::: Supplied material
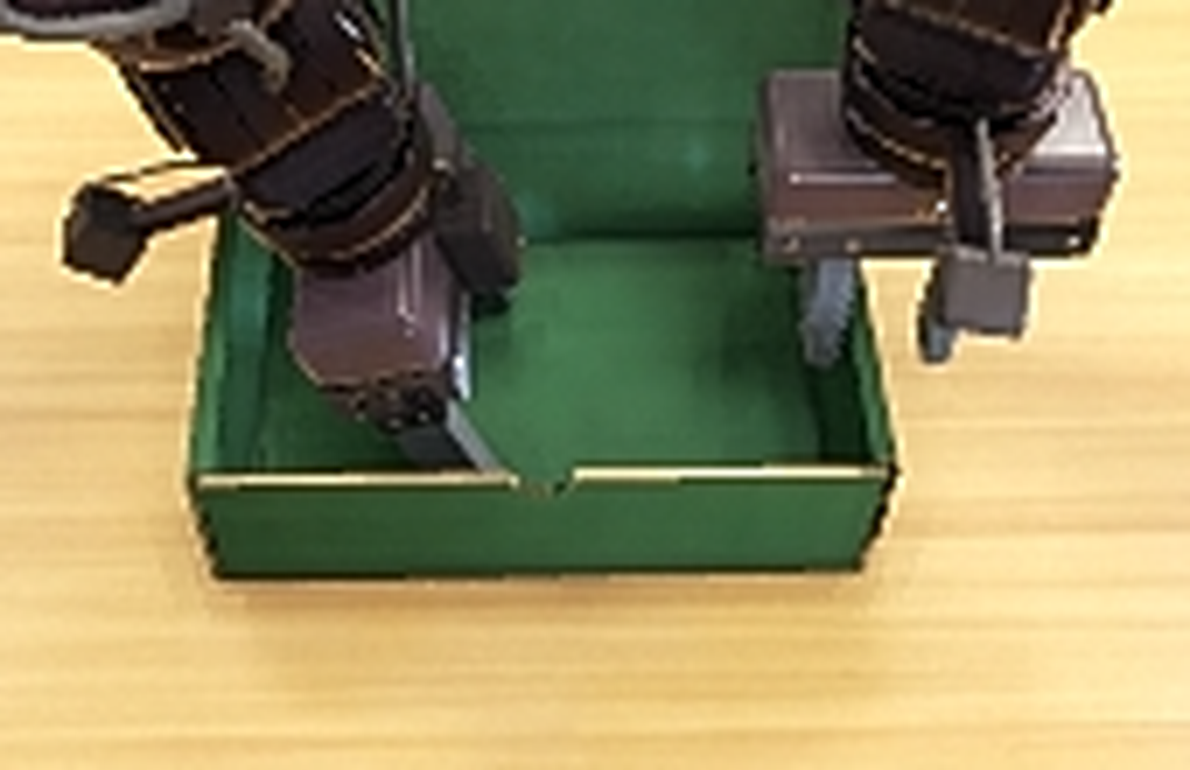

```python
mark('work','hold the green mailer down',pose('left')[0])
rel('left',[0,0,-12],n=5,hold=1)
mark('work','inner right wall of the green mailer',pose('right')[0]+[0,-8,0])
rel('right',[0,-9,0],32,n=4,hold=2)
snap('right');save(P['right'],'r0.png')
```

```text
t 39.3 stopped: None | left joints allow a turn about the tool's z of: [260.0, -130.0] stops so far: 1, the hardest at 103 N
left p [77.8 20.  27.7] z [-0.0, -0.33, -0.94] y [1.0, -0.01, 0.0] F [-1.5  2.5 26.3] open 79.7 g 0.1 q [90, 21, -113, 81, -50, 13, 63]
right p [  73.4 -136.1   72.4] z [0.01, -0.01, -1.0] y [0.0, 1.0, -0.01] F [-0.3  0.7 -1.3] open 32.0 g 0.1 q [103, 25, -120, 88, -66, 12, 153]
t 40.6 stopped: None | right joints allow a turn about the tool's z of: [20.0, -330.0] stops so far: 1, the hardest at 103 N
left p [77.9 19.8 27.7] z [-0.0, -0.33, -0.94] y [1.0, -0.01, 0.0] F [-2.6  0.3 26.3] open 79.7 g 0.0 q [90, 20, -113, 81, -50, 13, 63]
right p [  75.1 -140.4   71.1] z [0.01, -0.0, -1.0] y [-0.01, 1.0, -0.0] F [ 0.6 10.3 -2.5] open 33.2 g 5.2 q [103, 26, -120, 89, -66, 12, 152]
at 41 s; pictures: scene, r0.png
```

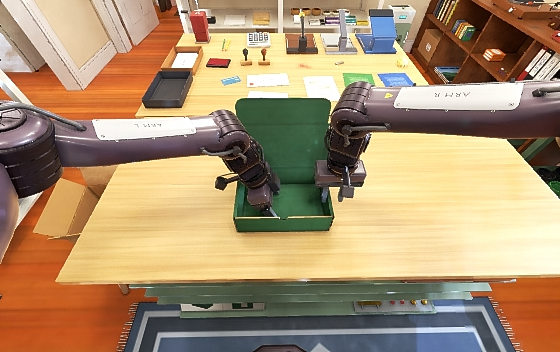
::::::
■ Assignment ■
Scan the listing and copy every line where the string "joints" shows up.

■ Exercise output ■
t 39.3 stopped: None | left joints allow a turn about the tool's z of: [260.0, -130.0] stops so far: 1, the hardest at 103 N
t 40.6 stopped: None | right joints allow a turn about the tool's z of: [20.0, -330.0] stops so far: 1, the hardest at 103 N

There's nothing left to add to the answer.